Media reports have cast cocoa as a doomed crop cultivated by aging farmers and shunned by younger generations, which may lead to chocolate shortages.
However, research by KIT and funded by Lindt, says we are not close to a “tipping-point” for cocoa.
Financial support
The independent KIT research was supported by Lindt, UTZ, the German Initiative on Sustainable Cocoa, CIRAD, Sudwind, IDH and the Jacobs Foundation. The study was conducted by Roger Bymolt, Anna Laven, Cedric Steijn and Marcelo Tyszler. The study and full dataset will enter the public domain at the World Cocoa Conference in Berlin next month.
The study - 'Demystifying the cocoa sector in Côte d'Ivoire and Ghana' - conducted surveys in 37 communities in Ghana and 37 in Cote d'Ivoire with around 3,000 households and held focus groups with farmers.
‘No concern on supply’
“Our study suggests that the world is not ‘running out of cocoa farmers’,” Anna Laven, senior advisor at KIT, told ConfectioneryNews.
She said the study found no evidence the mean age of cocoa farmers - 50.69 years, and 45.55 years in Côte d’Ivoire in the KIT study - is increasing, when compared to ages in earlier studies.
“Younger farmers continue to step into cocoa at a rate that at least replaces older farmers stepping out,” said Laven.
“Our data suggests that there is no concern on supply in the coming years and decades,” she said.
Top crop
Cocoa is even becoming more popular, suggests the KIT study.

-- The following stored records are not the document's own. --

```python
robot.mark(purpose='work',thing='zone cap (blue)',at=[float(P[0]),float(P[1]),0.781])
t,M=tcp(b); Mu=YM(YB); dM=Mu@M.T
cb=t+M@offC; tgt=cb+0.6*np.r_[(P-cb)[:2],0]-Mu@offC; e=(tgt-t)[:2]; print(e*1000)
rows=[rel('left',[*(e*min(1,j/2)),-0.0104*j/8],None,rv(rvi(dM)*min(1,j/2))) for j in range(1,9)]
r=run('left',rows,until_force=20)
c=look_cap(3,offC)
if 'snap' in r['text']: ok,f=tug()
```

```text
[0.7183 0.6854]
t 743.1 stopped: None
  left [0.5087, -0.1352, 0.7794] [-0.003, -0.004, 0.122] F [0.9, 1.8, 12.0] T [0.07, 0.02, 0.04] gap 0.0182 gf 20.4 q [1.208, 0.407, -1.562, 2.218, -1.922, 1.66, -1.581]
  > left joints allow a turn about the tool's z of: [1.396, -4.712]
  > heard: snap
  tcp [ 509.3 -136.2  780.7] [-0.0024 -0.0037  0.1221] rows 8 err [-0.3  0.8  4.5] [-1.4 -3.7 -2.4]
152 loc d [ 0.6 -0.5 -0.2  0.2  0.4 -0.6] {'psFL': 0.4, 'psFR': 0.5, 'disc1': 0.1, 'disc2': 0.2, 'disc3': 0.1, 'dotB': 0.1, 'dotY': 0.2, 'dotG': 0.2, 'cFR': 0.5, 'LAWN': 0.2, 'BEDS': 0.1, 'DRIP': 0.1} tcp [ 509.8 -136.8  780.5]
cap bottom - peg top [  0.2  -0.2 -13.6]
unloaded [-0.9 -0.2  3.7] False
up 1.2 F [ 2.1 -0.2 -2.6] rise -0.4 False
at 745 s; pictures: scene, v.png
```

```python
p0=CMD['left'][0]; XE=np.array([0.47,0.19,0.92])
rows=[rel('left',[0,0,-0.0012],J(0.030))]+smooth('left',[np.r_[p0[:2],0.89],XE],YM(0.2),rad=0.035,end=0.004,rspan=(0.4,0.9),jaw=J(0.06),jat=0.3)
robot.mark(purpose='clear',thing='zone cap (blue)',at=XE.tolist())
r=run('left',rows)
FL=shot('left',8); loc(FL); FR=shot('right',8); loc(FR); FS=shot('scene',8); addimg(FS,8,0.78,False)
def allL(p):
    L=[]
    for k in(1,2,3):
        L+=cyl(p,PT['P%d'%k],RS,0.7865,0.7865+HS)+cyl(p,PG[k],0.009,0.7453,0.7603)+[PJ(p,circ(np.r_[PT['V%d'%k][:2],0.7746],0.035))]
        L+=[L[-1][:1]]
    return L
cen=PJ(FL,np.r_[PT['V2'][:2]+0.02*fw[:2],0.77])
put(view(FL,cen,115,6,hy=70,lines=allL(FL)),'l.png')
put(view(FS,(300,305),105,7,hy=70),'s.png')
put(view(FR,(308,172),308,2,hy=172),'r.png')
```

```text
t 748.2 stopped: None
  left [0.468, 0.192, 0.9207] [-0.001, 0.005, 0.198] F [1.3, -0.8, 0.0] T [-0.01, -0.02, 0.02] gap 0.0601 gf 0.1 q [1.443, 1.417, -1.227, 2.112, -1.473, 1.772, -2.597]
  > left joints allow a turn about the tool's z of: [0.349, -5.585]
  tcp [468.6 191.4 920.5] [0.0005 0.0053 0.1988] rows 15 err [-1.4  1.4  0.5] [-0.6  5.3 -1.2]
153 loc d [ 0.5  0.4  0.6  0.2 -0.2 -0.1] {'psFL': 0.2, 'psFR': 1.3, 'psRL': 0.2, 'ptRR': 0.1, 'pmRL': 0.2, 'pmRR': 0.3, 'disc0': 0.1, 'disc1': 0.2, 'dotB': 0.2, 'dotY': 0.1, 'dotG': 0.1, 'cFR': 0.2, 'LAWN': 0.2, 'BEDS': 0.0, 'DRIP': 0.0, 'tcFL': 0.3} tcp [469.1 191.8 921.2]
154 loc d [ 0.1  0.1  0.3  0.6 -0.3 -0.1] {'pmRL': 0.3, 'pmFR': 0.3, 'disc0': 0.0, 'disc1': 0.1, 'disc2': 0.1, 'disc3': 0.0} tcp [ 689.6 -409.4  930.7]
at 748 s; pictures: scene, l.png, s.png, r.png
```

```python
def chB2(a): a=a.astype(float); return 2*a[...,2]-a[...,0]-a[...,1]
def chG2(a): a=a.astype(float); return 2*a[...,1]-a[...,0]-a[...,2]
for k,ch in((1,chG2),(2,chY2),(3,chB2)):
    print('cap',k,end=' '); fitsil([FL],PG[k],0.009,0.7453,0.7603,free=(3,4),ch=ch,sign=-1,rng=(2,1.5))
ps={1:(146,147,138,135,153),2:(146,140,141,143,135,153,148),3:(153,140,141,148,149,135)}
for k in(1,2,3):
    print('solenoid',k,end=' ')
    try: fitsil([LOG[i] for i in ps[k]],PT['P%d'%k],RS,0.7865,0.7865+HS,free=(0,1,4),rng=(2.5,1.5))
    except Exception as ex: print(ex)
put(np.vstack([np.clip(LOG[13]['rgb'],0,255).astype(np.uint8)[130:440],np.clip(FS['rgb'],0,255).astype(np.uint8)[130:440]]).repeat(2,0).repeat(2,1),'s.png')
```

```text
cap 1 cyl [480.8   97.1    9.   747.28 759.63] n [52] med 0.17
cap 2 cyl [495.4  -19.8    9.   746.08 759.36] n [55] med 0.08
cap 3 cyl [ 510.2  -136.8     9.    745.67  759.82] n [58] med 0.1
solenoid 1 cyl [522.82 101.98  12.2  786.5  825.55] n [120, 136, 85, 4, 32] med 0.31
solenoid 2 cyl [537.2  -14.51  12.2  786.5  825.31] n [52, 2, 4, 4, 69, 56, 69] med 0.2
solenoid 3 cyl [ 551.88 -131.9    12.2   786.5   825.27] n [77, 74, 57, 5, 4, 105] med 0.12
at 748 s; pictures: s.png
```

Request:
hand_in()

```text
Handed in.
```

Around 84% of Ghanaian respondents said cocoa was the most important crop today, while 79% perceived it to be so five years.
Similarly, in Côte d'Ivoire, around 61% said cocoa was the main crop today and only 57% said this was the case five years ago.
Cocoa remains attractive because it generates a higher income than other crops, it has a national heritage in both countries and can help secure land rights, said farmers in the KIT study.
Before the price drop
KIT surveys asked about experiences during the 2015/16 cocoa season. "When we collected the data, it was just before the price drop, so maybe if we asked the questions to the farmers today, they might have different responses,” said Laven.
Income driver
In Ghana, respondents said cocoa generates a higher income compared to other crops.
“Many participants specifically discussed how income from cocoa enables them to pay school fees, which were often cited as the household’s highest expenditure item,” said Laven.
The KIT researcher said many respondents are happy that cocoa income comes primarily in bulk during the main crop in December.
“The large influx of cash is used to buy building supplies and, if necessary, masons to build or renovate houses.
“Cocoa was one of the few crops that participants discussed as enabling them to undertake house construction or renovation,” she said.
Ivorian and Ghanaian farmers also talk favorably about market regulation, which helps protect them from price fluctuations, and which doesn’t exist for many other crops.
In Ghana, multi-stakeholder platform the ‘Producer Price Review Committee sets a guaranteed cocoa price, while national regulator Le Conseil du Café-Cacao sets fixed farm gate prices in Côte d’Ivoire.
Cocoa farmers already diversify
"It's really common for a household to produce more than one crop,” said Laven at Chocoa. According to the self-assessments of those surveyed, Ghana cocoa accounted for 61% of income for cocoa households, while 20% came from other crops, mainly cassava, plantain, cocoyam and maize. In Côte d’Ivoire, 66% of a cocoa household's income came from cocoa and 24% from other crops, mainly cassava, plantain, chili and eggplant.
National importance
Study participants also took pride in growing a crop of national importance cultivated by their ancestors.
“Quite a number of participants described cocoa as the backbone of the Ghanaian economy, the biggest source of foreign exchange and a big contributor to the country’s development,” said Laven.
However, Ivorian respondents gave national identity less prominence.
“Coffee, not cocoa, was considered to be the ‘traditional crop’ in a number of communities in the research areas, even though cocoa was said to have overtaken coffee as the most important crop due to its profitability and lower labor demands,” said Laven.
Quicker income and land rights
Cocoa has other practical benefits, suggested KIT’s research.
It typically takes three years to start yielding after planting, a shorter period than crops such as rubber.
“This means that farmers who plant cocoa on a new plot face a shorter period without income than if they plant rubber,” said Laven.
The KIT advisor added: “In Ghana, growing cocoa is actually perceived as a way for households to secure land rights.
“Participants argued that once a household plants cocoa trees, the land becomes their long-term property as long as the trees remain on the land.”
Too many farmers
Speaking at the Chocoa conference, Laven said: "Let's not push farmers into other alternatives if cocoa is actually the best alternative there is."
She told us today: “…Rather than worrying about having too few cocoa farmers, we should worry about having currently too many farmers that produce cocoa inefficiently on too much land, earning too little money. That is not sustainable.”